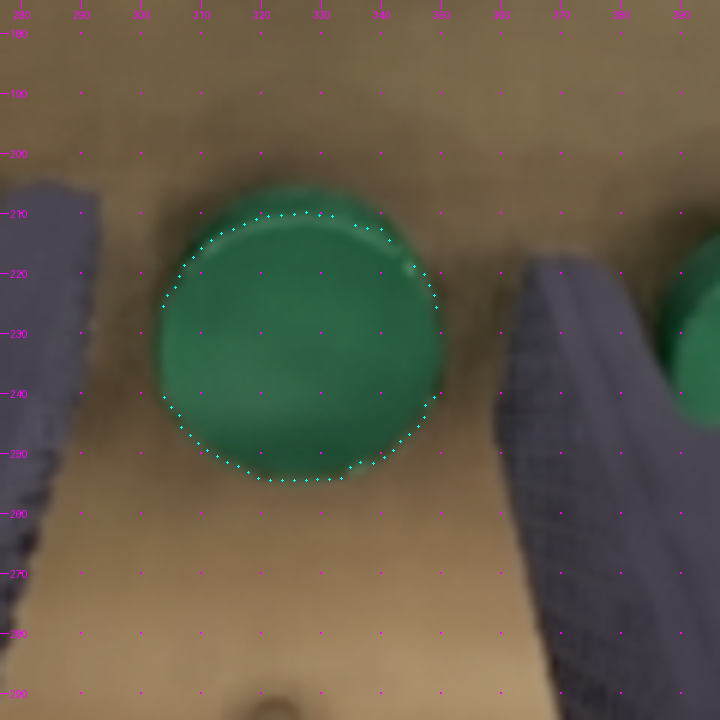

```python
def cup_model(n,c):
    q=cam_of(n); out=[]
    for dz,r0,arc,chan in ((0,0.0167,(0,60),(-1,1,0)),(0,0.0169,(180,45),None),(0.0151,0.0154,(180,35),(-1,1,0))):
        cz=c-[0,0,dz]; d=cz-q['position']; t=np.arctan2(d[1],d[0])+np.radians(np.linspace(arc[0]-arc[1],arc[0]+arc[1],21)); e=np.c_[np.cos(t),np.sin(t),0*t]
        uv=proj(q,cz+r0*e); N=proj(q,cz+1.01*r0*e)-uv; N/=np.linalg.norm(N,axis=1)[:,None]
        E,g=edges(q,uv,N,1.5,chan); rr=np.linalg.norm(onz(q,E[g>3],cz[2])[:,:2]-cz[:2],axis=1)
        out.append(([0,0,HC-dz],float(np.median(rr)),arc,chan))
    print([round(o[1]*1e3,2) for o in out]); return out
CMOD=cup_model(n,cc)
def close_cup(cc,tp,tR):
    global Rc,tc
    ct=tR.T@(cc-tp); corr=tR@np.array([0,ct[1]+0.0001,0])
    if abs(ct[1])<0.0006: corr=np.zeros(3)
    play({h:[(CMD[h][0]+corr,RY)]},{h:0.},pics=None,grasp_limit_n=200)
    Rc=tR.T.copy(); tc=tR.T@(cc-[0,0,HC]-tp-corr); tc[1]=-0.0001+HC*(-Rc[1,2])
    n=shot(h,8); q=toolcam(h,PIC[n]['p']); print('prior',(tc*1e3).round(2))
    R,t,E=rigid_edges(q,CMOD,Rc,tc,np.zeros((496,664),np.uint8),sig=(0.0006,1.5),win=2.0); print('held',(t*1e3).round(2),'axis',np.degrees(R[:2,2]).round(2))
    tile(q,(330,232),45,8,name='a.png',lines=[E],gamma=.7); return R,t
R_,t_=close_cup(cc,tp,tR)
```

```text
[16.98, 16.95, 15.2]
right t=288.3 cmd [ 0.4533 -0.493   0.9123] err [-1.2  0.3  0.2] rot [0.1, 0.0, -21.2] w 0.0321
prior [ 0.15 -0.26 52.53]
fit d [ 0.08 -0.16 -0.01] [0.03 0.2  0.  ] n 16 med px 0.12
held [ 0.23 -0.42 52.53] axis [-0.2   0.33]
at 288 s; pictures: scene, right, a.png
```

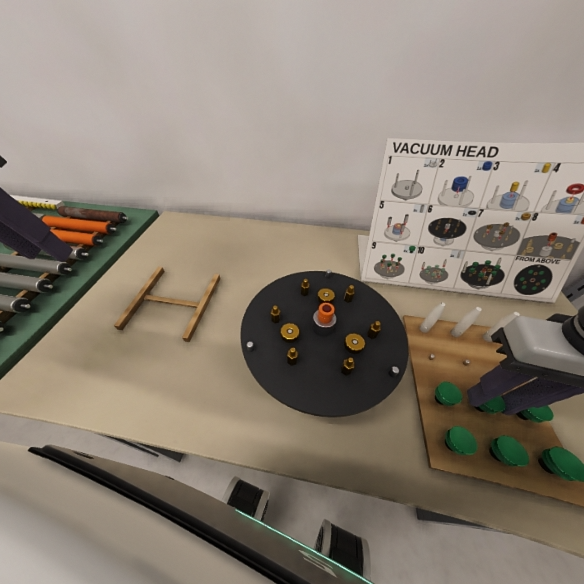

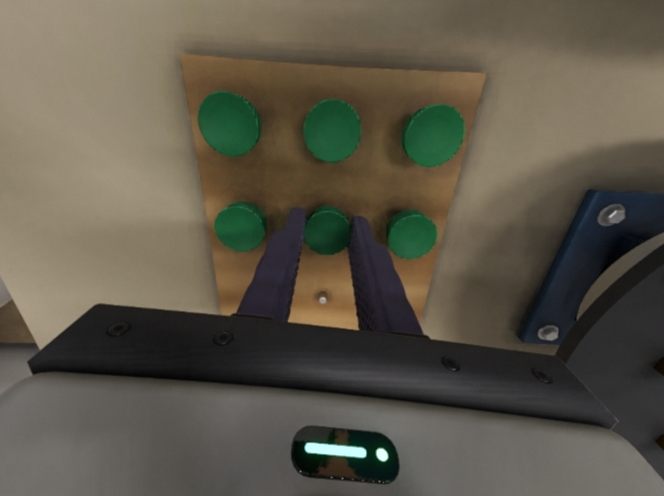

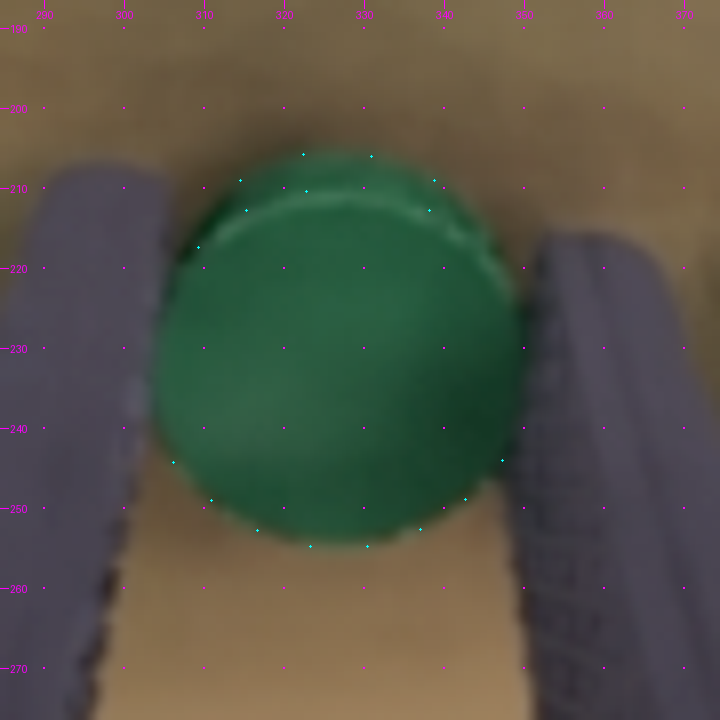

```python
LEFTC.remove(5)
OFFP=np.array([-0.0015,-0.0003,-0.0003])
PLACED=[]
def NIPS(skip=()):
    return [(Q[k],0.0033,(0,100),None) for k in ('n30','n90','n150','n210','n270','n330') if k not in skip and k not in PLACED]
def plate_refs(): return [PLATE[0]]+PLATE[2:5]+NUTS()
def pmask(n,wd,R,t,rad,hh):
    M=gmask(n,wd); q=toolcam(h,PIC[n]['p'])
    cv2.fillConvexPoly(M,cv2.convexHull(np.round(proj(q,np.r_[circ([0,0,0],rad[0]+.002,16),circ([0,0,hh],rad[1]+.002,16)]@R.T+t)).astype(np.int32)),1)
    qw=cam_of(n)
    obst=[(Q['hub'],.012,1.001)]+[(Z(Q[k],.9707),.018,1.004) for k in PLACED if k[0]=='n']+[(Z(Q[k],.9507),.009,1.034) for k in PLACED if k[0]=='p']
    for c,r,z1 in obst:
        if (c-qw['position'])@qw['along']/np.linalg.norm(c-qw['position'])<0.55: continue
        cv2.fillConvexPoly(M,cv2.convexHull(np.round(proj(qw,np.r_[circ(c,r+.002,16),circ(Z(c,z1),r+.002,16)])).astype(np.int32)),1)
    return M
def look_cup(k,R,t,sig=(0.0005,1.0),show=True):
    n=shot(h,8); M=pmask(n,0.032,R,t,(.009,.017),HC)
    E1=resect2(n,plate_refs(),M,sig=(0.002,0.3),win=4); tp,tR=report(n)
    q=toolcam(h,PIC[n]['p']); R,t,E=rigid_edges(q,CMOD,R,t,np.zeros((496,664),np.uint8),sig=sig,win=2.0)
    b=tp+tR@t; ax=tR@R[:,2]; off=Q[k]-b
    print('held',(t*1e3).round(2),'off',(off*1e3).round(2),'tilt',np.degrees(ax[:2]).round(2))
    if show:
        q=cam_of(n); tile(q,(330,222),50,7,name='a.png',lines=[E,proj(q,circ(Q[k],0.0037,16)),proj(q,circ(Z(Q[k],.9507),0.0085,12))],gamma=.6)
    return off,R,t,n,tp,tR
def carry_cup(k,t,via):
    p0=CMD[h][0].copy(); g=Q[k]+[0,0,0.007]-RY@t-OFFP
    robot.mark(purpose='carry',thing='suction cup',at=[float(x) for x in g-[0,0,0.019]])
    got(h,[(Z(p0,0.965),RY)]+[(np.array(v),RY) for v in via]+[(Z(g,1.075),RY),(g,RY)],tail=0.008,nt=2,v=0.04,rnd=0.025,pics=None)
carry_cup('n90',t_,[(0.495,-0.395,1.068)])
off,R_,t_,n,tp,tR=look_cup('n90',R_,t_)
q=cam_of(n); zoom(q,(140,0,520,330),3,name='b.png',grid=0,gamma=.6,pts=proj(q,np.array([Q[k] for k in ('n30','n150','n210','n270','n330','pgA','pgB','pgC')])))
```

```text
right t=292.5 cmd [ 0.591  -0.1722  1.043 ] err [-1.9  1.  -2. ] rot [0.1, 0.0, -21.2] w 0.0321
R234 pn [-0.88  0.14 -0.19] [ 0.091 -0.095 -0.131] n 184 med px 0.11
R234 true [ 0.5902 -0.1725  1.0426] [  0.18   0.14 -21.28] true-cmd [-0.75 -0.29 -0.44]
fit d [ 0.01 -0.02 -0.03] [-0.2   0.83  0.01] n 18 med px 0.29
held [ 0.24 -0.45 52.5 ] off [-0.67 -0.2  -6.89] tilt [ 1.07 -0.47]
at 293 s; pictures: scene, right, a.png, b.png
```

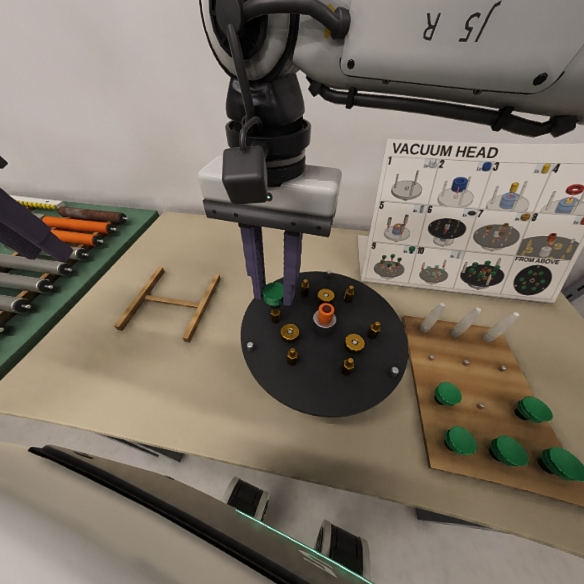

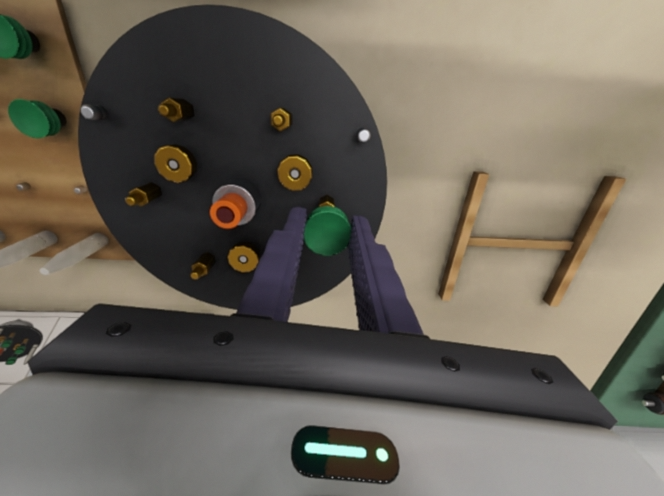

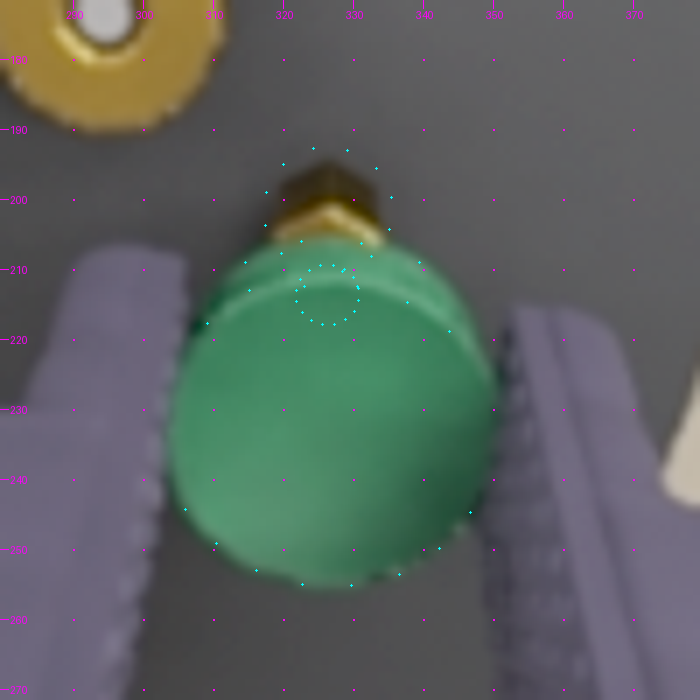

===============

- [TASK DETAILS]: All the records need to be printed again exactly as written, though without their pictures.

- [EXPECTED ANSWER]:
```python
def cup_model(n,c):
    q=cam_of(n); out=[]
    for dz,r0,arc,chan in ((0,0.0167,(0,60),(-1,1,0)),(0,0.0169,(180,45),None),(0.0151,0.0154,(180,35),(-1,1,0))):
        cz=c-[0,0,dz]; d=cz-q['position']; t=np.arctan2(d[1],d[0])+np.radians(np.linspace(arc[0]-arc[1],arc[0]+arc[1],21)); e=np.c_[np.cos(t),np.sin(t),0*t]
        uv=proj(q,cz+r0*e); N=proj(q,cz+1.01*r0*e)-uv; N/=np.linalg.norm(N,axis=1)[:,None]
        E,g=edges(q,uv,N,1.5,chan); rr=np.linalg.norm(onz(q,E[g>3],cz[2])[:,:2]-cz[:2],axis=1)
        out.append(([0,0,HC-dz],float(np.median(rr)),arc,chan))
    print([round(o[1]*1e3,2) for o in out]); return out
CMOD=cup_model(n,cc)
def close_cup(cc,tp,tR):
    global Rc,tc
    ct=tR.T@(cc-tp); corr=tR@np.array([0,ct[1]+0.0001,0])
    if abs(ct[1])<0.0006: corr=np.zeros(3)
    play({h:[(CMD[h][0]+corr,RY)]},{h:0.},pics=None,grasp_limit_n=200)
    Rc=tR.T.copy(); tc=tR.T@(cc-[0,0,HC]-tp-corr); tc[1]=-0.0001+HC*(-Rc[1,2])
    n=shot(h,8); q=toolcam(h,PIC[n]['p']); print('prior',(tc*1e3).round(2))
    R,t,E=rigid_edges(q,CMOD,Rc,tc,np.zeros((496,664),np.uint8),sig=(0.0006,1.5),win=2.0); print('held',(t*1e3).round(2),'axis',np.degrees(R[:2,2]).round(2))
    tile(q,(330,232),45,8,name='a.png',lines=[E],gamma=.7); return R,t
R_,t_=close_cup(cc,tp,tR)
```

```text
[16.98, 16.95, 15.2]
right t=288.3 cmd [ 0.4533 -0.493   0.9123] err [-1.2  0.3  0.2] rot [0.1, 0.0, -21.2] w 0.0321
prior [ 0.15 -0.26 52.53]
fit d [ 0.08 -0.16 -0.01] [0.03 0.2  0.  ] n 16 med px 0.12
held [ 0.23 -0.42 52.53] axis [-0.2   0.33]
at 288 s; pictures: scene, right, a.png
```




```python
LEFTC.remove(5)
OFFP=np.array([-0.0015,-0.0003,-0.0003])
PLACED=[]
def NIPS(skip=()):
    return [(Q[k],0.0033,(0,100),None) for k in ('n30','n90','n150','n210','n270','n330') if k not in skip and k not in PLACED]
def plate_refs(): return [PLATE[0]]+PLATE[2:5]+NUTS()
def pmask(n,wd,R,t,rad,hh):
    M=gmask(n,wd); q=toolcam(h,PIC[n]['p'])
    cv2.fillConvexPoly(M,cv2.convexHull(np.round(proj(q,np.r_[circ([0,0,0],rad[0]+.002,16),circ([0,0,hh],rad[1]+.002,16)]@R.T+t)).astype(np.int32)),1)
    qw=cam_of(n)
    obst=[(Q['hub'],.012,1.001)]+[(Z(Q[k],.9707),.018,1.004) for k in PLACED if k[0]=='n']+[(Z(Q[k],.9507),.009,1.034) for k in PLACED if k[0]=='p']
    for c,r,z1 in obst:
        if (c-qw['position'])@qw['along']/np.linalg.norm(c-qw['position'])<0.55: continue
        cv2.fillConvexPoly(M,cv2.convexHull(np.round(proj(qw,np.r_[circ(c,r+.002,16),circ(Z(c,z1),r+.002,16)])).astype(np.int32)),1)
    return M
def look_cup(k,R,t,sig=(0.0005,1.0),show=True):
    n=shot(h,8); M=pmask(n,0.032,R,t,(.009,.017),HC)
    E1=resect2(n,plate_refs(),M,sig=(0.002,0.3),win=4); tp,tR=report(n)
    q=toolcam(h,PIC[n]['p']); R,t,E=rigid_edges(q,CMOD,R,t,np.zeros((496,664),np.uint8),sig=sig,win=2.0)
    b=tp+tR@t; ax=tR@R[:,2]; off=Q[k]-b
    print('held',(t*1e3).round(2),'off',(off*1e3).round(2),'tilt',np.degrees(ax[:2]).round(2))
    if show:
        q=cam_of(n); tile(q,(330,222),50,7,name='a.png',lines=[E,proj(q,circ(Q[k],0.0037,16)),proj(q,circ(Z(Q[k],.9507),0.0085,12))],gamma=.6)
    return off,R,t,n,tp,tR
def carry_cup(k,t,via):
    p0=CMD[h][0].copy(); g=Q[k]+[0,0,0.007]-RY@t-OFFP
    robot.mark(purpose='carry',thing='suction cup',at=[float(x) for x in g-[0,0,0.019]])
    got(h,[(Z(p0,0.965),RY)]+[(np.array(v),RY) for v in via]+[(Z(g,1.075),RY),(g,RY)],tail=0.008,nt=2,v=0.04,rnd=0.025,pics=None)
carry_cup('n90',t_,[(0.495,-0.395,1.068)])
off,R_,t_,n,tp,tR=look_cup('n90',R_,t_)
q=cam_of(n); zoom(q,(140,0,520,330),3,name='b.png',grid=0,gamma=.6,pts=proj(q,np.array([Q[k] for k in ('n30','n150','n210','n270','n330','pgA','pgB','pgC')])))
```

```text
right t=292.5 cmd [ 0.591  -0.1722  1.043 ] err [-1.9  1.  -2. ] rot [0.1, 0.0, -21.2] w 0.0321
R234 pn [-0.88  0.14 -0.19] [ 0.091 -0.095 -0.131] n 184 med px 0.11
R234 true [ 0.5902 -0.1725  1.0426] [  0.18   0.14 -21.28] true-cmd [-0.75 -0.29 -0.44]
fit d [ 0.01 -0.02 -0.03] [-0.2   0.83  0.01] n 18 med px 0.29
held [ 0.24 -0.45 52.5 ] off [-0.67 -0.2  -6.89] tilt [ 1.07 -0.47]
at 293 s; pictures: scene, right, a.png, b.png
```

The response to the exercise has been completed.